If the US does indeed choose to go the “Mar-a-Lago Accord” route, it will mark the end of the dollar’s era as the world’s currency – and the beginning of a world where power and currency will once again be separated.
Crypto Trump Plan – 2025
When we combine all the key elements »Crypto Trump Plan" – from the systematic attack on the US central bank and traditional monetary institutions, to the introduction of tariffs that create inflationary pressures, and direct financial involvement in decentralized projects – a surprisingly coherent picture emerges before us. It is no longer clear where politics ends and financial interest begins, or vice versa. In this context, a hypothesis that was completely unthinkable just a few years ago is increasingly being put forward: is Trump actually deliberately destabilizing the US dollar? And not as a side effect of his actions, but as the core of a strategy that is supposed to free America from the "central financial yoke" and push it into a new decentralized monetary future – with Bitcoin as an alternative reserve currency, a large part of which is (coincidentally or not) owned by Trump's companies and allies.

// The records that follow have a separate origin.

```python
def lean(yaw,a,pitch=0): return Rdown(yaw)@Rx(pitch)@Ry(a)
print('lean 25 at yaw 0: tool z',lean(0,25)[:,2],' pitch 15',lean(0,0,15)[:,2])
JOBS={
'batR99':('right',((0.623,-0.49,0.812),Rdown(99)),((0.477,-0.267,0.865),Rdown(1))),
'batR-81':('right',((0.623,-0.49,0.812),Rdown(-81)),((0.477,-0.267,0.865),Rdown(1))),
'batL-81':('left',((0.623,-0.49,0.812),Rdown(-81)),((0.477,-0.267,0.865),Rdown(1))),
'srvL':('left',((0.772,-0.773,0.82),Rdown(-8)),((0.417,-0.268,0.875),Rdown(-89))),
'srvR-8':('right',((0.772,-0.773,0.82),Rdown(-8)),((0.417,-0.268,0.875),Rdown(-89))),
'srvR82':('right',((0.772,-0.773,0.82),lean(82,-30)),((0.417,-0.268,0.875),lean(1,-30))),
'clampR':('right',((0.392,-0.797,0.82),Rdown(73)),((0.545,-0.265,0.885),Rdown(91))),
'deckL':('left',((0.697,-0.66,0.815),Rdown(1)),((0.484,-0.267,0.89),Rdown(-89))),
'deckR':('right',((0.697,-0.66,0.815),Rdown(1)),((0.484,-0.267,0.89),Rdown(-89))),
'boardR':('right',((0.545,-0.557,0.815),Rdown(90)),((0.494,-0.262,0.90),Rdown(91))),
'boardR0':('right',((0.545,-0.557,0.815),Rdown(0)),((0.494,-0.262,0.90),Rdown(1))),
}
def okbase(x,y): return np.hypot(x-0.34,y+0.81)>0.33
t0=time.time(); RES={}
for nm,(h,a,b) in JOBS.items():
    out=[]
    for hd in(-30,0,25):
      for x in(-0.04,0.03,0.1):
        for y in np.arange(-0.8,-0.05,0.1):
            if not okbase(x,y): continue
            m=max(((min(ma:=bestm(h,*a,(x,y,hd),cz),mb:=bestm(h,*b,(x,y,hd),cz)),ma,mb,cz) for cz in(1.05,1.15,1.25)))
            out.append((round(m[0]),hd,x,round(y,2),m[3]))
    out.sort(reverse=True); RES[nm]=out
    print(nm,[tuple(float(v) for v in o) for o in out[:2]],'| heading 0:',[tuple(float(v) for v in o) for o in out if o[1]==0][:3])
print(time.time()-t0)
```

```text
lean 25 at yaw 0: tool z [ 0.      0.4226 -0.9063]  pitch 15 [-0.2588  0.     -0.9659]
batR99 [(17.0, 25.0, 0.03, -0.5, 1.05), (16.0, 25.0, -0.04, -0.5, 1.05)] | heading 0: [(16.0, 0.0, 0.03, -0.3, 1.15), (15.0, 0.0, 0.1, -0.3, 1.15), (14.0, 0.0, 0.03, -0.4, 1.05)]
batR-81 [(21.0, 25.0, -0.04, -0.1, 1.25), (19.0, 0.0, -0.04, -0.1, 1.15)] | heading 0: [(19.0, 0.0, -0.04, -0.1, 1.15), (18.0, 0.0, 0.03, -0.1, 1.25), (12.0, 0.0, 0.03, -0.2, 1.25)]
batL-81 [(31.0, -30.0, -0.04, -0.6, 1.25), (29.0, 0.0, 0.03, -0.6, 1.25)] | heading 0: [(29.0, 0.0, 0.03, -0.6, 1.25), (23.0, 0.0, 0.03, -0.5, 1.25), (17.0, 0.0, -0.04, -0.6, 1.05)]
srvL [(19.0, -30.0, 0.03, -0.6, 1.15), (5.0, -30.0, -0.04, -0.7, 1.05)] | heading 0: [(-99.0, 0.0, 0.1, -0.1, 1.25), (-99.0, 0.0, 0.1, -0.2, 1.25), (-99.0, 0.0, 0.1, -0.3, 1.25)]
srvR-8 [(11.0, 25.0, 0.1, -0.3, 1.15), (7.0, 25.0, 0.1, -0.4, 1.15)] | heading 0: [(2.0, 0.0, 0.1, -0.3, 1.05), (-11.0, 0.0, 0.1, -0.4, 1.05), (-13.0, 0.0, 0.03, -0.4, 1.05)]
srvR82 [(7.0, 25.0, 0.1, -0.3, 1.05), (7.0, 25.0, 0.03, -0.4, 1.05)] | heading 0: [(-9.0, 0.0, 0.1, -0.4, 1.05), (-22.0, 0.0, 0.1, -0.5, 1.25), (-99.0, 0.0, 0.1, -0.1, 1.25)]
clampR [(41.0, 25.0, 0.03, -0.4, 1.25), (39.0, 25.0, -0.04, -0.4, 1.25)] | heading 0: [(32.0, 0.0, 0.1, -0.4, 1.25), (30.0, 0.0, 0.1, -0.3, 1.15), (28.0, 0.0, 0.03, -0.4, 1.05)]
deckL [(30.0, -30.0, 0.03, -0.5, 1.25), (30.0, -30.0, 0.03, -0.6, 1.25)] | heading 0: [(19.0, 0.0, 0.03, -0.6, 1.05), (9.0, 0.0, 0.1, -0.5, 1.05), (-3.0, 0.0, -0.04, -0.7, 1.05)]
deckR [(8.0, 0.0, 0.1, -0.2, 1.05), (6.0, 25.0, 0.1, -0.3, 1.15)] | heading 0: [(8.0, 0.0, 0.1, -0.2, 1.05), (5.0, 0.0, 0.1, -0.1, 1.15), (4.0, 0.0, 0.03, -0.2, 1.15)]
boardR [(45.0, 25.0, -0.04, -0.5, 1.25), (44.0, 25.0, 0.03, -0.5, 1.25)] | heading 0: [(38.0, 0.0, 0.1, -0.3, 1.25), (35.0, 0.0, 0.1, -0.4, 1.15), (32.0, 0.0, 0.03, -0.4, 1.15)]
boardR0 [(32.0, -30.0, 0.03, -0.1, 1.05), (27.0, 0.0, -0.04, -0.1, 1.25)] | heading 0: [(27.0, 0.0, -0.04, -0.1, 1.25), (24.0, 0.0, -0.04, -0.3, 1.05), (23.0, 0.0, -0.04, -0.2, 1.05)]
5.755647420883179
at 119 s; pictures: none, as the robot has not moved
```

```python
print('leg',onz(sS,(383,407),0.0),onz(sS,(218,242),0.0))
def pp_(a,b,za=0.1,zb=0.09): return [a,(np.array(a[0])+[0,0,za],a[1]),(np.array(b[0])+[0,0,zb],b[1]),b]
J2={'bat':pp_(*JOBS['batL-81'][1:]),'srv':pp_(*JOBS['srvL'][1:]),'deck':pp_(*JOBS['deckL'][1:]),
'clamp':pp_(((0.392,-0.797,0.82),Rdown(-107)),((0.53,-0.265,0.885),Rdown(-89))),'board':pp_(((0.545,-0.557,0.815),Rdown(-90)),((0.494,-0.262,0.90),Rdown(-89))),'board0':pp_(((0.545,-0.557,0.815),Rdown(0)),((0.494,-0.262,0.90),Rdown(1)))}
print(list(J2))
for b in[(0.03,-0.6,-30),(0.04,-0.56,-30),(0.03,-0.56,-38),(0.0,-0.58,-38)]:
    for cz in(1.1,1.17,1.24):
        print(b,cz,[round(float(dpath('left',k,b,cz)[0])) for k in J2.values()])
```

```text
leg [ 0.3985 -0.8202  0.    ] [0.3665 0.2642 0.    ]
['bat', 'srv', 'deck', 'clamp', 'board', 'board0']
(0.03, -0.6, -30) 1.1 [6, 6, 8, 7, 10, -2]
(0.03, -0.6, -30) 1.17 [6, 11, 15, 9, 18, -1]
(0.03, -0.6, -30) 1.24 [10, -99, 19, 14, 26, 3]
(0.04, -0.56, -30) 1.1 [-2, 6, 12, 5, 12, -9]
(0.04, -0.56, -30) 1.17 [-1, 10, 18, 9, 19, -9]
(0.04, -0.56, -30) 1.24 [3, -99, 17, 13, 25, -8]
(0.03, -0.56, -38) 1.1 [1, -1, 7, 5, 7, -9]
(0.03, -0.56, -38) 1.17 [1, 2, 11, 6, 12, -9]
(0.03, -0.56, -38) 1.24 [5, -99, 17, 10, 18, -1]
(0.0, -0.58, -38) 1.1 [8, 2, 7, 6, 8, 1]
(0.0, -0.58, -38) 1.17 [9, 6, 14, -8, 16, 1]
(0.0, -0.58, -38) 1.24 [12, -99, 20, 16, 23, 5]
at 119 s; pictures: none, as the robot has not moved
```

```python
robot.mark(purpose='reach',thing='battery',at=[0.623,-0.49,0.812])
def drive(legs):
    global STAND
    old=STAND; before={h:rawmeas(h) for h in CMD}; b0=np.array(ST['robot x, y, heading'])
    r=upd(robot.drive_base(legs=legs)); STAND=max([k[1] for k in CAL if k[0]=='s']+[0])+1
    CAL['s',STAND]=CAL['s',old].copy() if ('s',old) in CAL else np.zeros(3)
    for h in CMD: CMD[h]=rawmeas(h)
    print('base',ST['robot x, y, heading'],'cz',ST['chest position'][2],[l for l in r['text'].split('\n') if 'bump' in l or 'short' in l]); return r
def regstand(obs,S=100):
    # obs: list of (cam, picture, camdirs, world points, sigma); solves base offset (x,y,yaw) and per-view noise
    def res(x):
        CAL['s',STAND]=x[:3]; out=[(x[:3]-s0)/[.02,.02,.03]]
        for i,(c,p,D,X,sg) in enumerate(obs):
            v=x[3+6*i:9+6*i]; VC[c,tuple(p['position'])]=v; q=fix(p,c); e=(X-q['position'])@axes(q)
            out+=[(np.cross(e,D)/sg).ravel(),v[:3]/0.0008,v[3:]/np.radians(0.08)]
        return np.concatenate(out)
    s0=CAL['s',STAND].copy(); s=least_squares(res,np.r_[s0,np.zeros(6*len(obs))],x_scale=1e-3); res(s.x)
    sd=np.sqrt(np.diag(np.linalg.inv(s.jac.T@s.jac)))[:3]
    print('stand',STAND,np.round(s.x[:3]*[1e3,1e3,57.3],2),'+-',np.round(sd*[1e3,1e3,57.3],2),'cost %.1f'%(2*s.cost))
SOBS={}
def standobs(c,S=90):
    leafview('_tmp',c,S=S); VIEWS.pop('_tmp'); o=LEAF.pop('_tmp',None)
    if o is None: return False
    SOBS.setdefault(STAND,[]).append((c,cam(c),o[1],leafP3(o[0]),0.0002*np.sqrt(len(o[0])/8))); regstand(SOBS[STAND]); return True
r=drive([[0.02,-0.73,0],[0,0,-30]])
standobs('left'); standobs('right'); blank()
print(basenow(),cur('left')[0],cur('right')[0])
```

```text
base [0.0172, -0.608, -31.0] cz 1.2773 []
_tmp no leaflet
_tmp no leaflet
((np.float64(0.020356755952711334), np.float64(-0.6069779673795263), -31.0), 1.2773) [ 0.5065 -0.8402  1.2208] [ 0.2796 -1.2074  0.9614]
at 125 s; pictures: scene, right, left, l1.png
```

If this hypothesis were true – that the former US president is actively undermining confidence in the dollar, to consolidate his own crypto empire – then we are no longer talking about just unconventional economic policy, but about monetary subversion unprecedented in modern history. Such a scenario would mean not only the end of the dollar world order, but also the beginning of an era where the power of a nation is measured in the ownership of servers, hash rates, and decentralized tokens. This would be a transition from fiat hegemony to cryptographic tribalism – with the president as the greatest “validator” of the new world. If we add to this the public — Mar-a-Lago chord, then it all makes sense.
Conclusion: The end of the illusion and the beginning of a great reorganization? Mar-a-Lago Accord
If for decades US power was anchored in a combination of military superiority, soft diplomacy and unwavering confidence in the dollar as the foundation of the global economy, then the “Mar-a-Lago Accord” acts as a last system reset attempt, which is bursting at the seams. This is no longer the usual policy change via Mar-a-Lago accord, but rather departure from agreed rules, on which the post-World War II global order is based – from Bretton Woods to the WTO.
Trump's alleged strategy – whether driven by personal conviction, political opportunism, or financial necessity – opens a Pandora's box: What happens when a superpower loses the ability to live up to its own standards??And more importantly: how does the rest of the world react to this?
Europe may be left to ponder for some time whether this is a temporary anomaly or a new constant in American policy. China, as a strategic rival, is certainly already calculating the benefits and drawbacks of American weakening and planning how to consolidate the yuan as a global alternative. And small open economies like Slovenia's? They will be even more exposed to the whims of the superpowers and will have to – as always – find themselves in a global game where others write the rules.
But perhaps this very moment of quiet panic and unease is also an opportunity to ask an honest question: is a system based on a single reserve currency even sustainable in the long term? And if not, will the future arrangement be the result of cooperation or a forced transition, as the Mar-a-Lago Accord suggests – with a hint of tariffs, long-term bonds and currency games?
Trump is not just a populist actor in this story. He may be a symptom. He may be the first to loudly expresses the truth that others do not dare to say: that the American empire is no longer as strong as it once was. And if Gorbachev had his perestroika moment, perhaps Washington is now experiencing one too – with tariffs and the inflationary printing press.
The only question is, Who will still believe that the dollar is really valid after this reform?